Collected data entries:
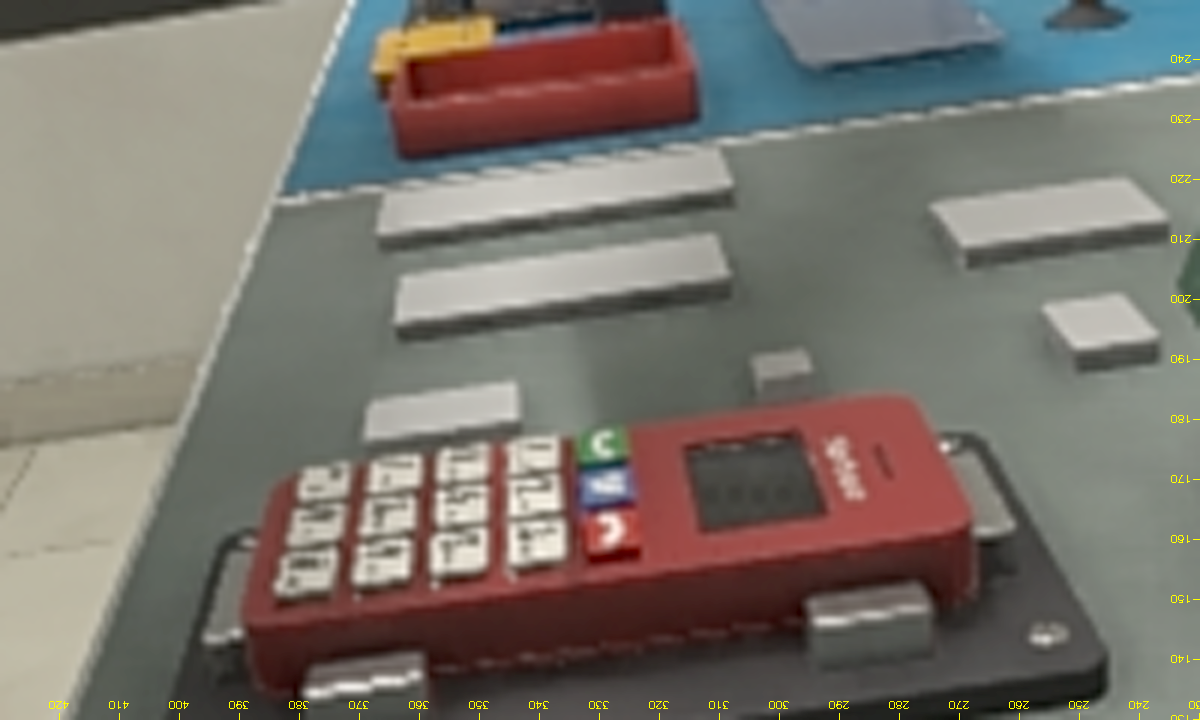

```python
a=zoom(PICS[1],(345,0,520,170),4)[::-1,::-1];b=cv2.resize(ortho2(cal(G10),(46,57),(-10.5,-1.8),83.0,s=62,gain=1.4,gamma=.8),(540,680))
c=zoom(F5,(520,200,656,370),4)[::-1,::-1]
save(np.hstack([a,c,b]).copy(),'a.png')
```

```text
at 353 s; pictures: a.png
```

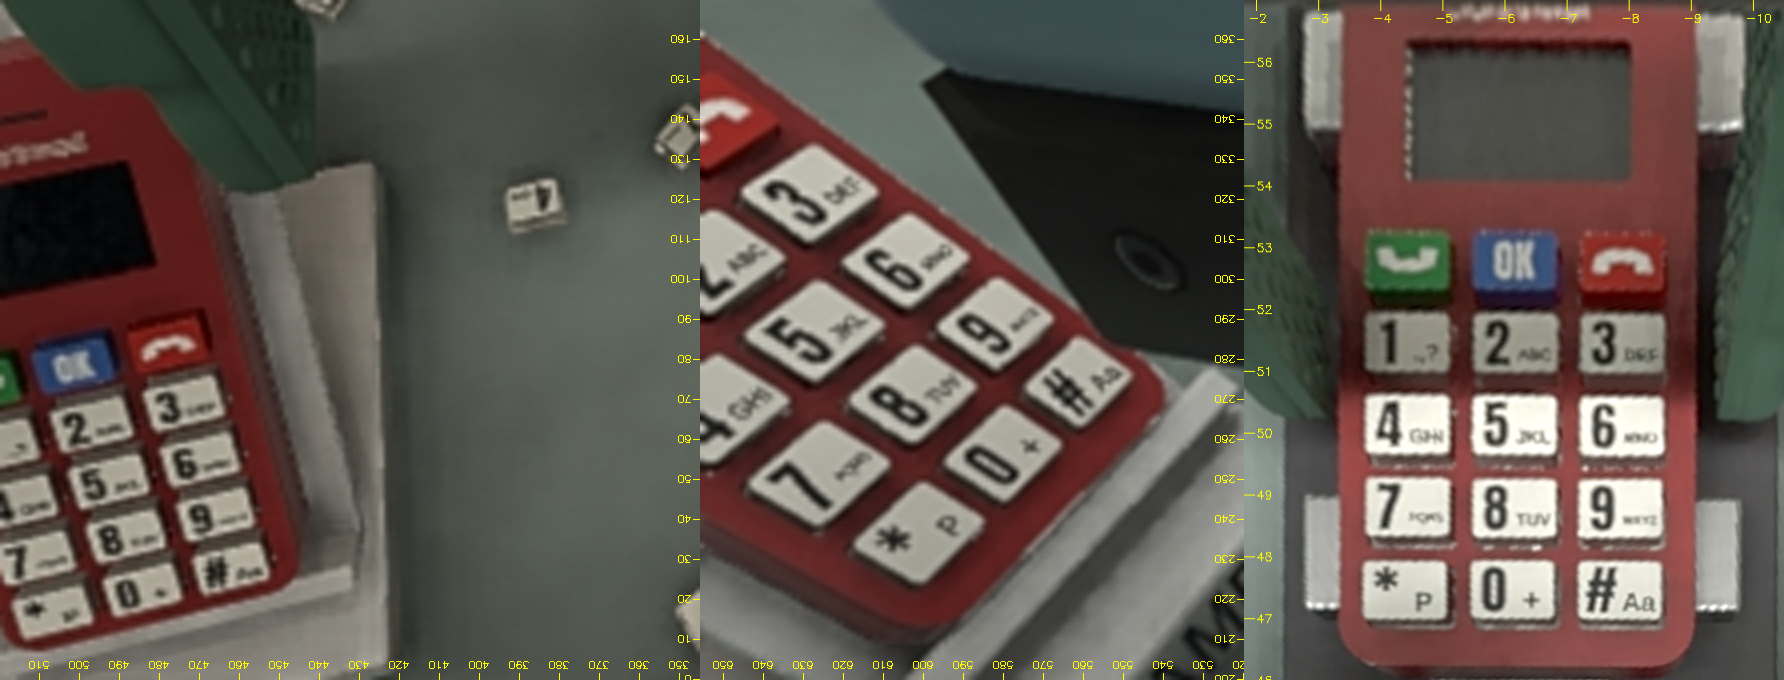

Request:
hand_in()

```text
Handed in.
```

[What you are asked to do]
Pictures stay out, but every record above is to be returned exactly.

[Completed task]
```python
a=zoom(PICS[1],(345,0,520,170),4)[::-1,::-1];b=cv2.resize(ortho2(cal(G10),(46,57),(-10.5,-1.8),83.0,s=62,gain=1.4,gamma=.8),(540,680))
c=zoom(F5,(520,200,656,370),4)[::-1,::-1]
save(np.hstack([a,c,b]).copy(),'a.png')
```

```text
at 353 s; pictures: a.png
```


Request:
hand_in()

```text
Handed in.
```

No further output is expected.